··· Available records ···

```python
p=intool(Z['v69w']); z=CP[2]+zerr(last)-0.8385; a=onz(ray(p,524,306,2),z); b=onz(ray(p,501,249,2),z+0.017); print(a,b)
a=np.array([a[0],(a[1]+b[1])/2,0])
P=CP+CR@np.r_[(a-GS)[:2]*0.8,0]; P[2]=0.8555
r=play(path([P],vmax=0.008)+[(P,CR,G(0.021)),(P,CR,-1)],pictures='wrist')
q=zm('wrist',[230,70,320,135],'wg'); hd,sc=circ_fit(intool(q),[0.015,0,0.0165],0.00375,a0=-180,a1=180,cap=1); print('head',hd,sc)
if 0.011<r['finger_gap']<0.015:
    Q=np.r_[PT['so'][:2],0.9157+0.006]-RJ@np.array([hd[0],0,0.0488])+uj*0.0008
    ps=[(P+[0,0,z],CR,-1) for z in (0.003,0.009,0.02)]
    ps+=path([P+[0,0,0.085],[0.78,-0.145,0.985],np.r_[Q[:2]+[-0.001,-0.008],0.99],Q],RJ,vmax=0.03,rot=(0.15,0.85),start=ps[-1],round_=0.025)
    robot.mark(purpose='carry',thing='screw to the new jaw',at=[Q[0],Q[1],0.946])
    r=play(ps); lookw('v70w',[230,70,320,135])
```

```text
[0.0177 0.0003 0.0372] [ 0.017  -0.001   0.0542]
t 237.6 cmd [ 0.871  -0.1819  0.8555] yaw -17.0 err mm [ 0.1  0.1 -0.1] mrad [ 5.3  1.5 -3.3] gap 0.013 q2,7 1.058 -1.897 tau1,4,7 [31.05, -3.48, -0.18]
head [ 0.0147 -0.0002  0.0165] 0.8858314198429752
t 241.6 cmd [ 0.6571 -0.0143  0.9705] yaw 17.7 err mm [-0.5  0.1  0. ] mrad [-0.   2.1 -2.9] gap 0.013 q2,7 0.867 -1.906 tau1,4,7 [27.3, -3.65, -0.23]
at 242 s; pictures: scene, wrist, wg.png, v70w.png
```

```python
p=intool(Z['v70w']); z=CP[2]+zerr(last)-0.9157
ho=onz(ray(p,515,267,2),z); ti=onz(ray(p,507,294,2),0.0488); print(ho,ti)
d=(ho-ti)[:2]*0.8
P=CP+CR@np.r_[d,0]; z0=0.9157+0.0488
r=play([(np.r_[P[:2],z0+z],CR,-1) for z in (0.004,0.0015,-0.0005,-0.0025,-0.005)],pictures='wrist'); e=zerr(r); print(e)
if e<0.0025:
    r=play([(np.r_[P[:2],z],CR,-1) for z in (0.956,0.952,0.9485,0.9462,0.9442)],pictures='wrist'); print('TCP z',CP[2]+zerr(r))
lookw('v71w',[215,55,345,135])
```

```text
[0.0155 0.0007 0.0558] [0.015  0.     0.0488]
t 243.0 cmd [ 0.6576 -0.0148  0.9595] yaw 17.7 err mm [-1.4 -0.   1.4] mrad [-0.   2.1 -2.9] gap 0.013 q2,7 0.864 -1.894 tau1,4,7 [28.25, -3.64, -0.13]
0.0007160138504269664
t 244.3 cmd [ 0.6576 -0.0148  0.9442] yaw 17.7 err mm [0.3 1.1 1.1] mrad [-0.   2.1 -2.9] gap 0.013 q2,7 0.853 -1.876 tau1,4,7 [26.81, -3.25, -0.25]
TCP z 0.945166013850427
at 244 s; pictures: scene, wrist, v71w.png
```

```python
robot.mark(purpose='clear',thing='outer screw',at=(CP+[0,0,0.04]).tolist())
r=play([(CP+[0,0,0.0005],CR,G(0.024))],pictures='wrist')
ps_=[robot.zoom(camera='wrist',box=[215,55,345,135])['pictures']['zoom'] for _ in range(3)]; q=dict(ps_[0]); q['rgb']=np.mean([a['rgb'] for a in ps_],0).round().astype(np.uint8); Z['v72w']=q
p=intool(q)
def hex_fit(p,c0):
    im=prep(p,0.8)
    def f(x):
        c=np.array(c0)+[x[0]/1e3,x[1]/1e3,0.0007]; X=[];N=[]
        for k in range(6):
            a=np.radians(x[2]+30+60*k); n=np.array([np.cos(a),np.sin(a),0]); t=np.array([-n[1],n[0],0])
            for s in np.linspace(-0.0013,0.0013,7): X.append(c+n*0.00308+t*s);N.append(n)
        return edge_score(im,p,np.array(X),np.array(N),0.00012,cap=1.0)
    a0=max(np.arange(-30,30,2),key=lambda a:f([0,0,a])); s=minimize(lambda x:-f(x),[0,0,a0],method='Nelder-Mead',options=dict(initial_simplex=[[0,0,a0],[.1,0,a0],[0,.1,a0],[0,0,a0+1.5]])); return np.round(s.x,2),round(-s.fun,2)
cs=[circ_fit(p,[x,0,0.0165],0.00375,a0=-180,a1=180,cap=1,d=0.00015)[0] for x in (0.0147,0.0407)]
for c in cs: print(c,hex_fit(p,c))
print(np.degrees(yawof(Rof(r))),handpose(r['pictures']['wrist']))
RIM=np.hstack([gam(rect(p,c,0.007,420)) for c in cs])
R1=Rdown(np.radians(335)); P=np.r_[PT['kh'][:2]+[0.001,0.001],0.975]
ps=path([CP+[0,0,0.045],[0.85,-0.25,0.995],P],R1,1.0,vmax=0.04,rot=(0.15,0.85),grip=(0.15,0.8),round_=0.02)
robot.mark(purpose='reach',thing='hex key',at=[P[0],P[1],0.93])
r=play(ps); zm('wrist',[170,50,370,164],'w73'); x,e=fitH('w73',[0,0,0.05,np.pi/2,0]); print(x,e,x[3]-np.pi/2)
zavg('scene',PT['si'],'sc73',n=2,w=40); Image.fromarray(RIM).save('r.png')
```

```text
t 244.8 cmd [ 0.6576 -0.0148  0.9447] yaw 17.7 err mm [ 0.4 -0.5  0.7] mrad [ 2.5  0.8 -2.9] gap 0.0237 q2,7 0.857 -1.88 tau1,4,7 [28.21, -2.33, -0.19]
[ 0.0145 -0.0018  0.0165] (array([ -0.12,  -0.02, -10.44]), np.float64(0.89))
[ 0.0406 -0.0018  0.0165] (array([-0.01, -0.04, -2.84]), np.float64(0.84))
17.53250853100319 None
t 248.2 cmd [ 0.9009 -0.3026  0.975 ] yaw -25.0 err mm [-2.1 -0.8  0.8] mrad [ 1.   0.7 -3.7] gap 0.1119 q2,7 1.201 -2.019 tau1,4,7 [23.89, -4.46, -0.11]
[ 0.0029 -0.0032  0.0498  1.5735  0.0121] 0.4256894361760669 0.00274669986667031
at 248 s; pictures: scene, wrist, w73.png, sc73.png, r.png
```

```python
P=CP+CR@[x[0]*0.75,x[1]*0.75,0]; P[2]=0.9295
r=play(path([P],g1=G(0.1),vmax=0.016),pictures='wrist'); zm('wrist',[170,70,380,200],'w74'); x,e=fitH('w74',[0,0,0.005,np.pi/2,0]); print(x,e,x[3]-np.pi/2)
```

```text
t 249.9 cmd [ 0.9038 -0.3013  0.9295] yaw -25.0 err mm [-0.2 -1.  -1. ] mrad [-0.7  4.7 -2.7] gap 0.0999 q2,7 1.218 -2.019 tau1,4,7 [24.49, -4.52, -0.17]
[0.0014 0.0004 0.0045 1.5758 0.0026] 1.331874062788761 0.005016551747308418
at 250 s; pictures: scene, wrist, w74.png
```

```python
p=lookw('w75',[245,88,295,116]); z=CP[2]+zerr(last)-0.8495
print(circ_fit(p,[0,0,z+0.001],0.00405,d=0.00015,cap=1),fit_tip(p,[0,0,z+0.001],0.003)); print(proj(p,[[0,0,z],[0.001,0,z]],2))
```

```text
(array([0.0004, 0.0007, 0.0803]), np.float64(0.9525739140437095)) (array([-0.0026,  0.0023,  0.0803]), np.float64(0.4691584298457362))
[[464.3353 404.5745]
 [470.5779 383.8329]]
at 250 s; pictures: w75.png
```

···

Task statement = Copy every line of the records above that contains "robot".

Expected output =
    robot.mark(purpose='carry',thing='screw to the new jaw',at=[Q[0],Q[1],0.946])
robot.mark(purpose='clear',thing='outer screw',at=(CP+[0,0,0.04]).tolist())
ps_=[robot.zoom(camera='wrist',box=[215,55,345,135])['pictures']['zoom'] for _ in range(3)]; q=dict(ps_[0]); q['rgb']=np.mean([a['rgb'] for a in ps_],0).round().astype(np.uint8); Z['v72w']=q
robot.mark(purpose='reach',thing='hex key',at=[P[0],P[1],0.93])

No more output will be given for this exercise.